Windows 8 Update: How can Microsoft manage its customer discontent?


Don’t call it a u-turn. Don’t call it a failure. And definitely don’t call it a crisis.
Microsoft is furious at the Financial Times for running a story about its imminent Windows 8 update earlier this week that it claimed represented “the biggest admission of commercial failure for a major product launch since “new Coke” was withdrawn 30 years ago”.
According to the FT, despite selling 100 million licences “interest in Windows 8 has flagged” and a new update called Microsoft Blue will be rolled out shortly that it speculates could restore the Start button and provide a “boot-to-desktop” option to bypass the new “unloved” tile-based interactive Windows 8 interface altogether.
This has not gone down well with the Redmond-based software giant. And in an official statement, Microsoft said: “It is unfortunate that the Financial Times did not accurately represent the content or the context of our conversation about the good response to date on Windows 8 and the positive opportunities ahead on both Windows 8 and Windows Blue. Our perspective is accurately reflected in many other interviews on this topic as well as in a Q&A with Tami Reller posted on the Windows Blog.”

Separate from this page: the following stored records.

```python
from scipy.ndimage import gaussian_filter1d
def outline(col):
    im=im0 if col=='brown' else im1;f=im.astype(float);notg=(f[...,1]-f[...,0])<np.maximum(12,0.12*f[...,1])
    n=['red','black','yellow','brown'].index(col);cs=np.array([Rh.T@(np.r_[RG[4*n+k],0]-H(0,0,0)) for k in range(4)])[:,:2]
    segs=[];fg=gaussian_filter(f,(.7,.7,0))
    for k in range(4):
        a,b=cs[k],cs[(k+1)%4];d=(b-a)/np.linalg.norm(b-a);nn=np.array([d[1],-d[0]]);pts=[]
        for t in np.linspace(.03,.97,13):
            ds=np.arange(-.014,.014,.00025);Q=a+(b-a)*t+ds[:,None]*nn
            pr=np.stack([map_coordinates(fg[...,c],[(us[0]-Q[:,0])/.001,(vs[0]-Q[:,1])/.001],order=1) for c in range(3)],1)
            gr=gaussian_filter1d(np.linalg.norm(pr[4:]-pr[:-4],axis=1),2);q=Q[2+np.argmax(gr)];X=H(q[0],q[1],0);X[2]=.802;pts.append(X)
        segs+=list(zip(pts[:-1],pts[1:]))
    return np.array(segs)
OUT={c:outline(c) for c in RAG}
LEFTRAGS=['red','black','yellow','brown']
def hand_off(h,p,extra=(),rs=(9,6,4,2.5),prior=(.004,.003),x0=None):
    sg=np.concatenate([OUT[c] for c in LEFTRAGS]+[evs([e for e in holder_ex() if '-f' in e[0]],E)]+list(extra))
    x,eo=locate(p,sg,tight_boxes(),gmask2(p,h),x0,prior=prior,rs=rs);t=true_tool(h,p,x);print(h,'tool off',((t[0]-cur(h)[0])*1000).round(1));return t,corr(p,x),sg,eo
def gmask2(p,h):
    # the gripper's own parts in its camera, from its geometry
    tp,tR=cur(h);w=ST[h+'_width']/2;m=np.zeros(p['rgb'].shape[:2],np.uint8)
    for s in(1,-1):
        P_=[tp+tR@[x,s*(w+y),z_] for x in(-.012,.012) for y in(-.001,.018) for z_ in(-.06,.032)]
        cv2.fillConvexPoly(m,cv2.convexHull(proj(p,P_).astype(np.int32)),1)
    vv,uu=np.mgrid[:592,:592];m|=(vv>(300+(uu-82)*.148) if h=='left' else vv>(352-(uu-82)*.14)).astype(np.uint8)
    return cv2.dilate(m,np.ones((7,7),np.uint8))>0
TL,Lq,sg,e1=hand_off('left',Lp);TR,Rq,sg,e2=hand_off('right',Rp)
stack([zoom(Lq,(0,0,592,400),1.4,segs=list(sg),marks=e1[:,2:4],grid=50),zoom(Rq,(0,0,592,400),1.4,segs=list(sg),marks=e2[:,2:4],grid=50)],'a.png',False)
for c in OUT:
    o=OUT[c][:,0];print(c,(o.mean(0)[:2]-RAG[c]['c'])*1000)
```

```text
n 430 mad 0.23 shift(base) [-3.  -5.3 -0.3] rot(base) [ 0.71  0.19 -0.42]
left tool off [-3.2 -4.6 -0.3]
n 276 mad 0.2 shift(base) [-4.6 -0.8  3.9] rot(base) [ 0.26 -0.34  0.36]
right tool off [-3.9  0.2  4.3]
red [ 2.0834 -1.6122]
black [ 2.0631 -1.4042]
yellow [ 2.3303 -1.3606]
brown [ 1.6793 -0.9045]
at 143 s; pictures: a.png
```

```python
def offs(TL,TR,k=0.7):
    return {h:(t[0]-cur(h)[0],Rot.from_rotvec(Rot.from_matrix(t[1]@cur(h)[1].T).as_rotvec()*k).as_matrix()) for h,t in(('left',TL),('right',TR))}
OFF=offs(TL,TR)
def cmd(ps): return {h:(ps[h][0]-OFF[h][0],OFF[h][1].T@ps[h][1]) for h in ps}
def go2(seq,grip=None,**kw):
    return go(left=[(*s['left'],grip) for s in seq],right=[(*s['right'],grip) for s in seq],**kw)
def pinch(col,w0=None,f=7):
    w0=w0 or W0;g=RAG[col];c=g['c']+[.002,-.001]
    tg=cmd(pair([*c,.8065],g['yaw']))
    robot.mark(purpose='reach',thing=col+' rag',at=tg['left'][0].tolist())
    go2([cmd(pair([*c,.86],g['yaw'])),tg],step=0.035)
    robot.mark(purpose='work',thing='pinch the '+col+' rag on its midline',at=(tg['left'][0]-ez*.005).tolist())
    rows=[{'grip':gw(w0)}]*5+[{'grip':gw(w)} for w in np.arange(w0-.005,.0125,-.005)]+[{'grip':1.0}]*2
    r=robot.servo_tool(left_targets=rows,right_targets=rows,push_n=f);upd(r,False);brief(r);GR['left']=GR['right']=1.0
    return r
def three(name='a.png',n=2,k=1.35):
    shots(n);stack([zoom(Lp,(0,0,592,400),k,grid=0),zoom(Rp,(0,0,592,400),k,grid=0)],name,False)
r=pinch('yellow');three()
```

Daniel Todaro, MD at Gekko, adds: “Windows aren’t going to re-release the 7 OS; instead they’ll try to learn from their mistake and forge ahead. Blue is very specifically an update to what already exists (much like Windows 3.1 was once upon a time), not a regression. While it won’t be a full-blown u-turn from Microsoft, the urgency for a damage limitation exercise from Microsoft to prevent this from becoming a total catastrophe cannot be understated. The lesson that Microsoft has to learn (and quickly) is the basic art of change management. Microsoft tried to run before it could work, walk, likely scared into doing so by its late arrival to the established touch screen/tablet phenomenon. As a result, the rush to adapt its product to these trends saw Microsoft neglect the decades of brand equity they’d already built within the desktop space.
“The theory and ambition wasn’t by any means misplaced; risks need to be taken and change needs to be embraced in this sector. But people don’t like change! You have to manage the change process incredibly carefully, understanding every possible critique before it can be asked and preparing a readily available solution in anticipation. Windows 8 came along and consumers couldn’t understand how to use it, what the benefits were or even why they needed it. Unfortunately, they completely neglected to ease that transition, alienating millions in the process.”